Young Player Development
Given how young the player pool is heading into the 2022 Olympic qualifying cycle, being able to work with young players and get the most out of them is paramount. Ramos has a major advantage over the rest because of the amount of work he has put in with so many key figures in the player pool.
For the rest of the candidates, their work in developing young talents speaks volumes. Marsch helped USMNT standouts Tyler Adams and Matt Miazga develop as professionals and his efforts to help them flourish as teenagers is unmatched. Pareja has shown an ability to develop young players as well, such as Kellyn Acosta, Jesse Gonzalez and more recently Reggie Cannon.

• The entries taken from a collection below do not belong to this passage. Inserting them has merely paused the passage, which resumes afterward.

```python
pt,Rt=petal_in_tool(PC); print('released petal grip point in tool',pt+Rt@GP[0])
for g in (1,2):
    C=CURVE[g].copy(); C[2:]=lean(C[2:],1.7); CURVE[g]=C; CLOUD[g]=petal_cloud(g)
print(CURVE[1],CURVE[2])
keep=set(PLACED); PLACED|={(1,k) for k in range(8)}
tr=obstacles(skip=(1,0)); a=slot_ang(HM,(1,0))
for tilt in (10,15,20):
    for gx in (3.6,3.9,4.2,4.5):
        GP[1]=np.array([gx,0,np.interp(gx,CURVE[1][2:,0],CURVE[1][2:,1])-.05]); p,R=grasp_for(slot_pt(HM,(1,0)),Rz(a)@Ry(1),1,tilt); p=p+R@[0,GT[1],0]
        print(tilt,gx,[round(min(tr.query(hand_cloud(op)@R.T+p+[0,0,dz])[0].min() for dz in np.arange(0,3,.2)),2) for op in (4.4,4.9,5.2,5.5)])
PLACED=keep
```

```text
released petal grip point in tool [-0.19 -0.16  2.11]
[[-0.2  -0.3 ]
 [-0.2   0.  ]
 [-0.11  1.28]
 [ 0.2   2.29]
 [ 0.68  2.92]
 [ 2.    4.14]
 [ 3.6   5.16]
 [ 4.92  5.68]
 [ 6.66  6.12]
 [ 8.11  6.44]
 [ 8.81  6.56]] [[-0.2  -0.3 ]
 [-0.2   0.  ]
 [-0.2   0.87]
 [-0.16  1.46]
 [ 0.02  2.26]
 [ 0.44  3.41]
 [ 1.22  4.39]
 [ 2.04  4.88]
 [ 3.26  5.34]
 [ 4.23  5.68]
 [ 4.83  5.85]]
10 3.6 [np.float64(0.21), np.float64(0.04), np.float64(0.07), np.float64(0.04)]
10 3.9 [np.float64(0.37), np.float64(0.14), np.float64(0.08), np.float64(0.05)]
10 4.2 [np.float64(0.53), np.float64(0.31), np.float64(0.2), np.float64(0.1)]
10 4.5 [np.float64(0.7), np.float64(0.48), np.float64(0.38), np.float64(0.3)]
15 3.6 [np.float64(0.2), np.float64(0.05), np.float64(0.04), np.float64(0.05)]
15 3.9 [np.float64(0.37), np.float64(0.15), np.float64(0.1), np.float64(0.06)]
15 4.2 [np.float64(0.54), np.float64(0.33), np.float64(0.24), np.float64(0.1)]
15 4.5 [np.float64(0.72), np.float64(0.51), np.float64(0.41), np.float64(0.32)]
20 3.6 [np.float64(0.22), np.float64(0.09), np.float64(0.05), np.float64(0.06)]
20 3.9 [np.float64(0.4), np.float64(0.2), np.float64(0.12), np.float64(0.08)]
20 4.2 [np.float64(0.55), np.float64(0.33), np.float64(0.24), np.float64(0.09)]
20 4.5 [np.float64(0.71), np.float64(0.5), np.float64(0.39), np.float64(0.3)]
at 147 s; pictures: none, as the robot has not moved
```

Vermes has helped turn several players into accomplished internationals, including 2014 USMNT World Cup veterans Matt Besler and Graham Zusi, as well as Honduran midfielder Roger Espinoza. He didn't have a track record of playing very young players, but more recently we have seen some youngsters get opportunities under Vermes, such as Danlel Salloi and more recently 16-year-old Gianluca Busio.
Berhalter's Crew currently have Wil Trapp and Zack Steffen on the USMNT, but both were established top prospects before working with Berhalter. He does get credit for helping them both reach their potential, but when you consider how some other young player struggled in Columbus but thrived elsewhere, such as Romain Gall and Ben Sweat, it makes you wonder how he will handle an extremely young USMNT group heading into the 2022 qualifying cycle.